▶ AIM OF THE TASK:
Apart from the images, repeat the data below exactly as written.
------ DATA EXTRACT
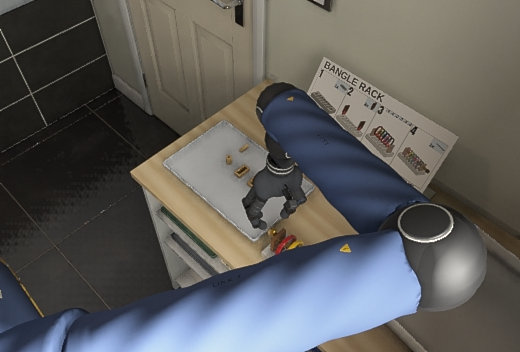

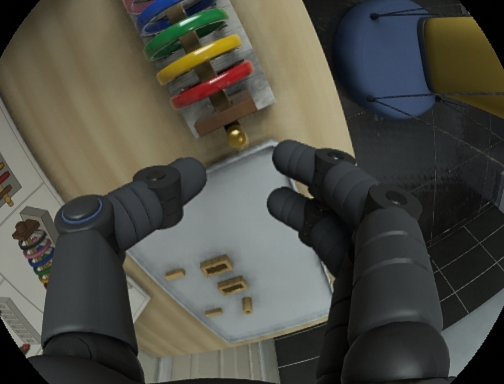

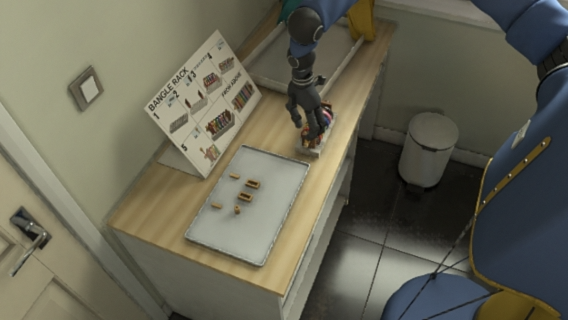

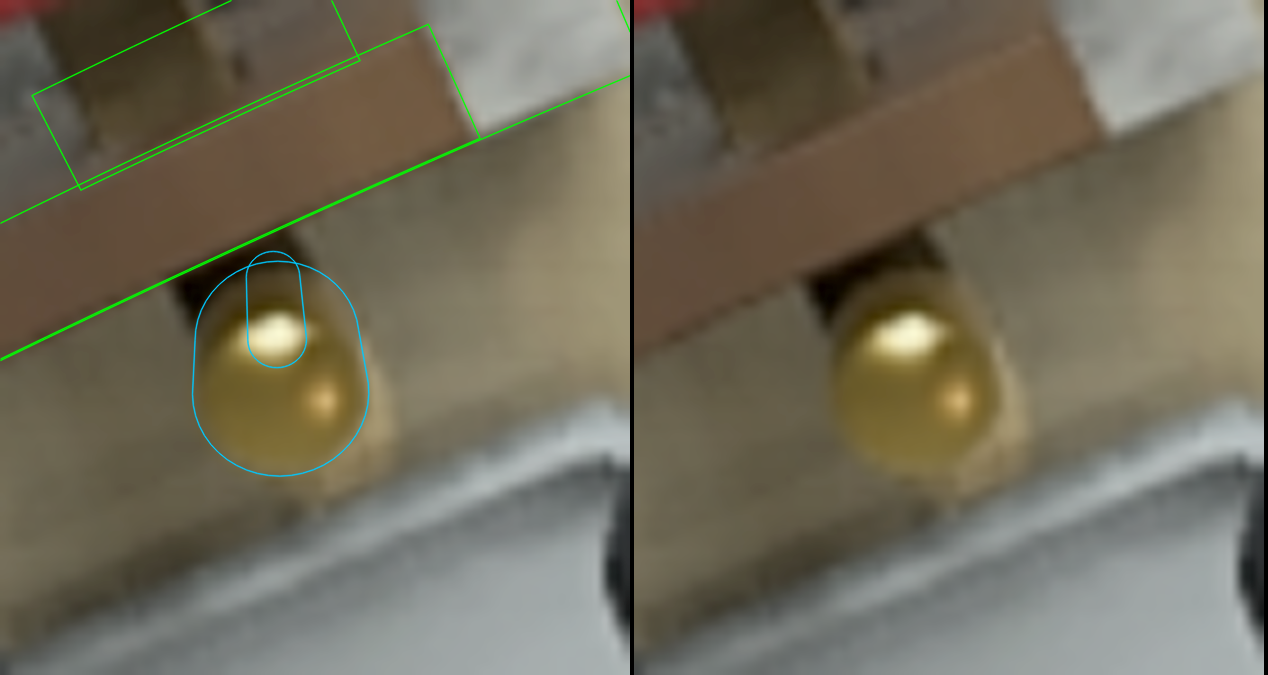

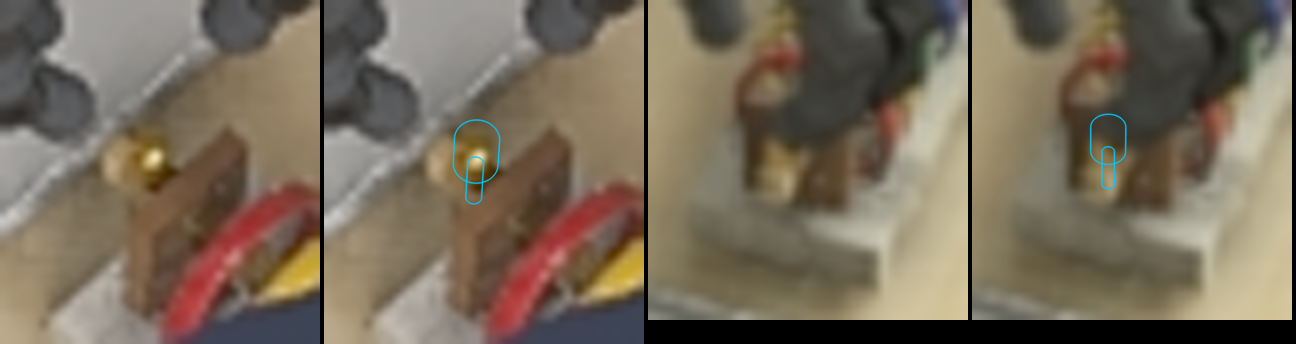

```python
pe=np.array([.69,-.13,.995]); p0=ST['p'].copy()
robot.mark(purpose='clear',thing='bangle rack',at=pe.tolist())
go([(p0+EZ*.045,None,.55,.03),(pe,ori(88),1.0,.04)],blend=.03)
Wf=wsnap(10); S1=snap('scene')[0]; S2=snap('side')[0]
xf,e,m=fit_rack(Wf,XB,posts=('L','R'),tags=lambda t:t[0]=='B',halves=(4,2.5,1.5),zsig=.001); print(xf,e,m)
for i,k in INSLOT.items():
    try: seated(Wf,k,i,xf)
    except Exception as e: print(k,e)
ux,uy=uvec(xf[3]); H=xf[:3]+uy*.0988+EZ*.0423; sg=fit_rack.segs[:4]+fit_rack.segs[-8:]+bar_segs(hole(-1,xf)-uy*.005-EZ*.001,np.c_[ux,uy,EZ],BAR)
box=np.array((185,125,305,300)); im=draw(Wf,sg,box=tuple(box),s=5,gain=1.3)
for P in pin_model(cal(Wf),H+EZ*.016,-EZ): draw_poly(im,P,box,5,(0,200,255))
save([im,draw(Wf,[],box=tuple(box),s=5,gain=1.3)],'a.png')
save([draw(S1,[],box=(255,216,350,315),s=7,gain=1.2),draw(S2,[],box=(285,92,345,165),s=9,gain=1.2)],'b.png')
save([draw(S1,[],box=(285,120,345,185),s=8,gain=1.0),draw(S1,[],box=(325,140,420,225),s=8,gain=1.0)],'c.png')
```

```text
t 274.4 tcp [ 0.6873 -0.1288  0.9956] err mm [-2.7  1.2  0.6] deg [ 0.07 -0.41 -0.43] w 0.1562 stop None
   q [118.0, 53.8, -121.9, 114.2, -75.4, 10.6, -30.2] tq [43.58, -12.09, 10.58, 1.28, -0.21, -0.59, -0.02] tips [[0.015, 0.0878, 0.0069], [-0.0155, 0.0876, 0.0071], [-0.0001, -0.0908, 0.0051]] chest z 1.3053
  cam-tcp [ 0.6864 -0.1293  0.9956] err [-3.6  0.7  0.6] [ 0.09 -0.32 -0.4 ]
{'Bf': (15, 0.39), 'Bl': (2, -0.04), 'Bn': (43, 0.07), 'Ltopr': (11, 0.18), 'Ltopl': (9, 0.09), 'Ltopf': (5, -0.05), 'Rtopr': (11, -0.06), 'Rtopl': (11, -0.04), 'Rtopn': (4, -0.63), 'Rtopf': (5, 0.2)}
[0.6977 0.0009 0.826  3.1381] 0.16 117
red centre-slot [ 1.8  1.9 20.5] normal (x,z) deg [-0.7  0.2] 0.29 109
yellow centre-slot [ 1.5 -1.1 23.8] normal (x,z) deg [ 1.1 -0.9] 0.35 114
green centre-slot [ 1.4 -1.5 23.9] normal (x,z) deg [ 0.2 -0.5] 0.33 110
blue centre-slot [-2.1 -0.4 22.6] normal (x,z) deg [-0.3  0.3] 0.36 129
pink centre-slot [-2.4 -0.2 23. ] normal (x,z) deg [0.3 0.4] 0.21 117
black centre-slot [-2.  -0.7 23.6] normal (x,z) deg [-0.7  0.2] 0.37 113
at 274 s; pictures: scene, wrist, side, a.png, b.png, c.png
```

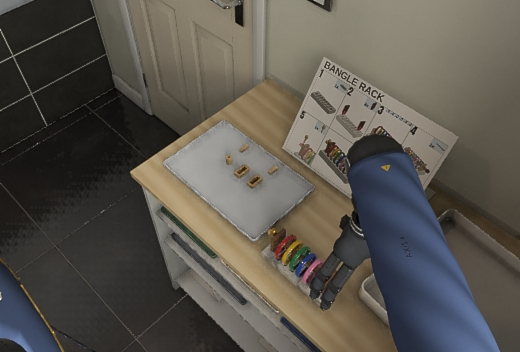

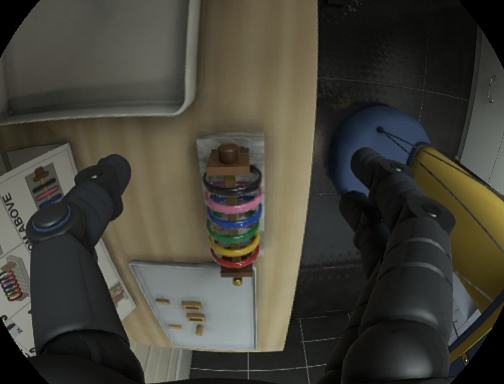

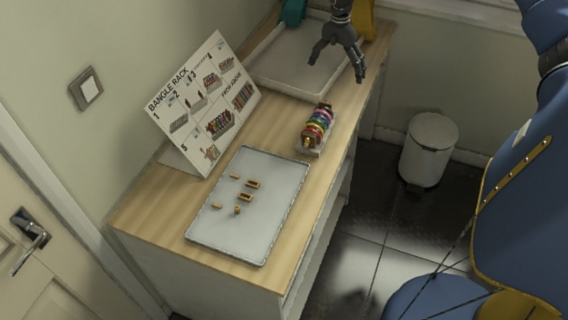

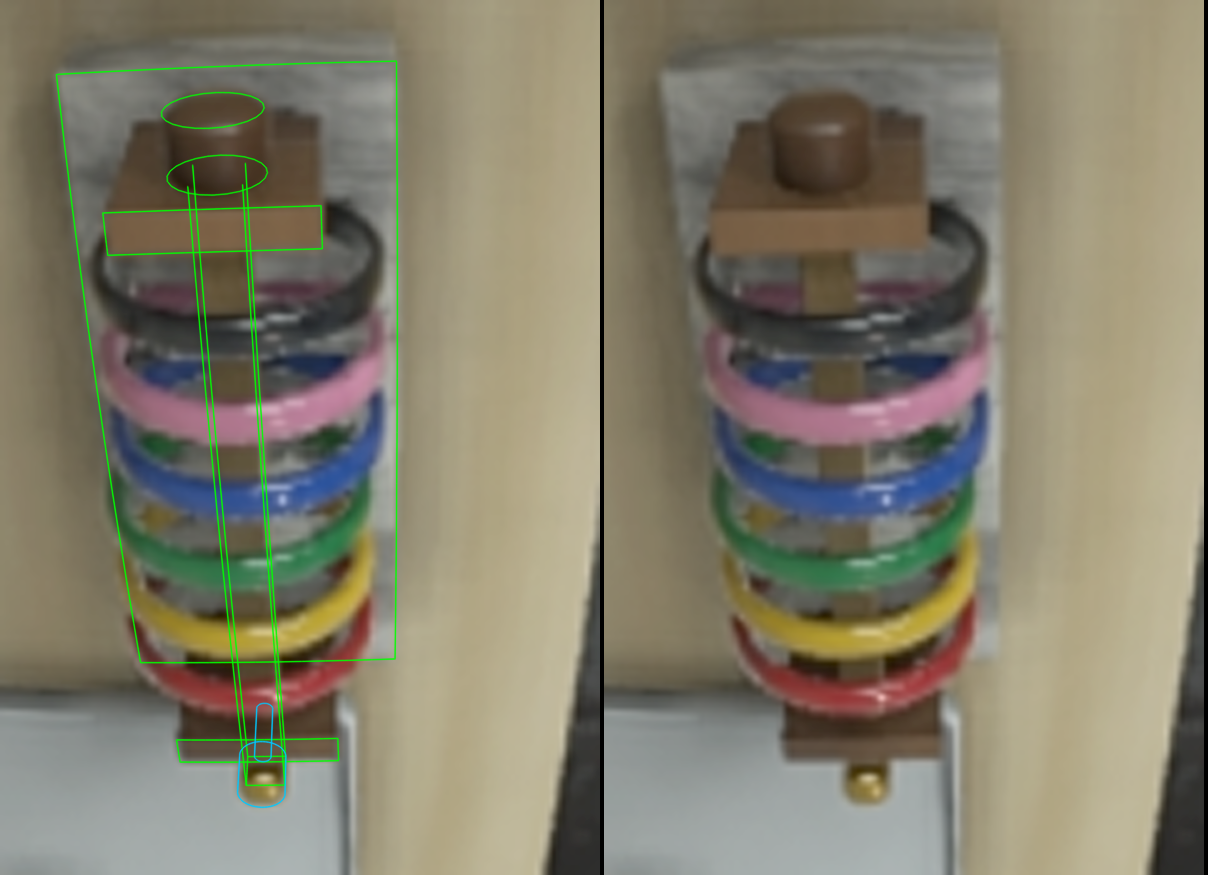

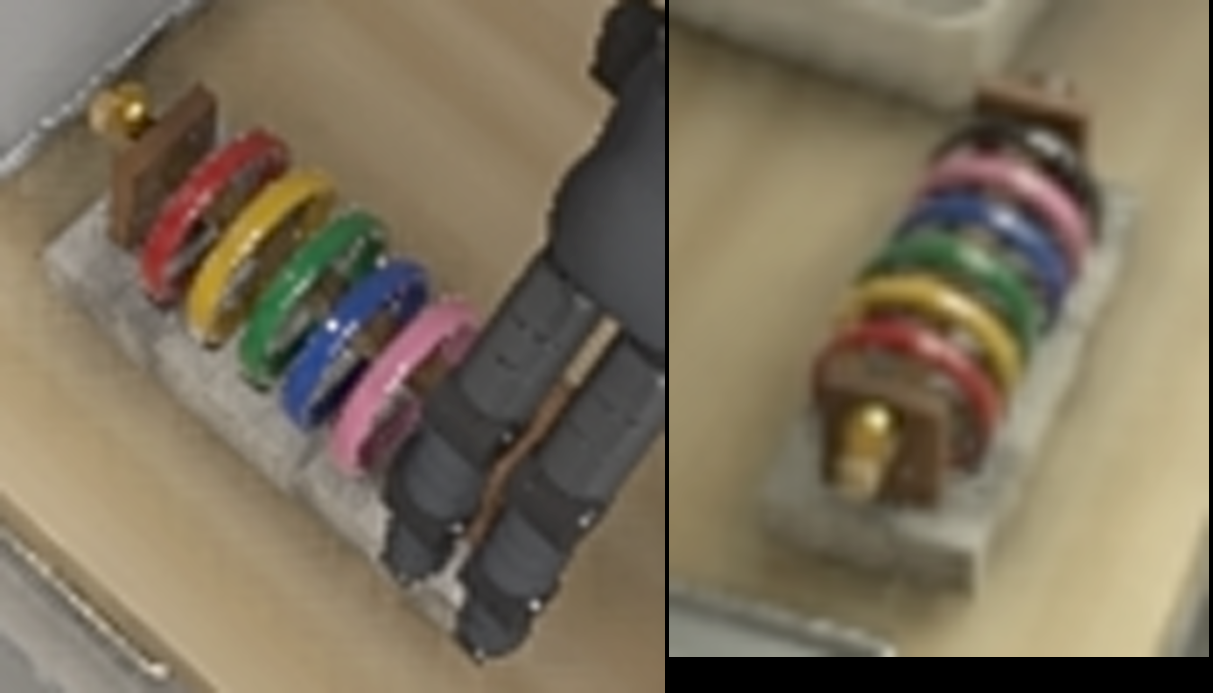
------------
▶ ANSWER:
```python
pe=np.array([.69,-.13,.995]); p0=ST['p'].copy()
robot.mark(purpose='clear',thing='bangle rack',at=pe.tolist())
go([(p0+EZ*.045,None,.55,.03),(pe,ori(88),1.0,.04)],blend=.03)
Wf=wsnap(10); S1=snap('scene')[0]; S2=snap('side')[0]
xf,e,m=fit_rack(Wf,XB,posts=('L','R'),tags=lambda t:t[0]=='B',halves=(4,2.5,1.5),zsig=.001); print(xf,e,m)
for i,k in INSLOT.items():
    try: seated(Wf,k,i,xf)
    except Exception as e: print(k,e)
ux,uy=uvec(xf[3]); H=xf[:3]+uy*.0988+EZ*.0423; sg=fit_rack.segs[:4]+fit_rack.segs[-8:]+bar_segs(hole(-1,xf)-uy*.005-EZ*.001,np.c_[ux,uy,EZ],BAR)
box=np.array((185,125,305,300)); im=draw(Wf,sg,box=tuple(box),s=5,gain=1.3)
for P in pin_model(cal(Wf),H+EZ*.016,-EZ): draw_poly(im,P,box,5,(0,200,255))
save([im,draw(Wf,[],box=tuple(box),s=5,gain=1.3)],'a.png')
save([draw(S1,[],box=(255,216,350,315),s=7,gain=1.2),draw(S2,[],box=(285,92,345,165),s=9,gain=1.2)],'b.png')
save([draw(S1,[],box=(285,120,345,185),s=8,gain=1.0),draw(S1,[],box=(325,140,420,225),s=8,gain=1.0)],'c.png')
```

```text
t 274.4 tcp [ 0.6873 -0.1288  0.9956] err mm [-2.7  1.2  0.6] deg [ 0.07 -0.41 -0.43] w 0.1562 stop None
   q [118.0, 53.8, -121.9, 114.2, -75.4, 10.6, -30.2] tq [43.58, -12.09, 10.58, 1.28, -0.21, -0.59, -0.02] tips [[0.015, 0.0878, 0.0069], [-0.0155, 0.0876, 0.0071], [-0.0001, -0.0908, 0.0051]] chest z 1.3053
  cam-tcp [ 0.6864 -0.1293  0.9956] err [-3.6  0.7  0.6] [ 0.09 -0.32 -0.4 ]
{'Bf': (15, 0.39), 'Bl': (2, -0.04), 'Bn': (43, 0.07), 'Ltopr': (11, 0.18), 'Ltopl': (9, 0.09), 'Ltopf': (5, -0.05), 'Rtopr': (11, -0.06), 'Rtopl': (11, -0.04), 'Rtopn': (4, -0.63), 'Rtopf': (5, 0.2)}
[0.6977 0.0009 0.826  3.1381] 0.16 117
red centre-slot [ 1.8  1.9 20.5] normal (x,z) deg [-0.7  0.2] 0.29 109
yellow centre-slot [ 1.5 -1.1 23.8] normal (x,z) deg [ 1.1 -0.9] 0.35 114
green centre-slot [ 1.4 -1.5 23.9] normal (x,z) deg [ 0.2 -0.5] 0.33 110
blue centre-slot [-2.1 -0.4 22.6] normal (x,z) deg [-0.3  0.3] 0.36 129
pink centre-slot [-2.4 -0.2 23. ] normal (x,z) deg [0.3 0.4] 0.21 117
black centre-slot [-2.  -0.7 23.6] normal (x,z) deg [-0.7  0.2] 0.37 113
at 274 s; pictures: scene, wrist, side, a.png, b.png, c.png
```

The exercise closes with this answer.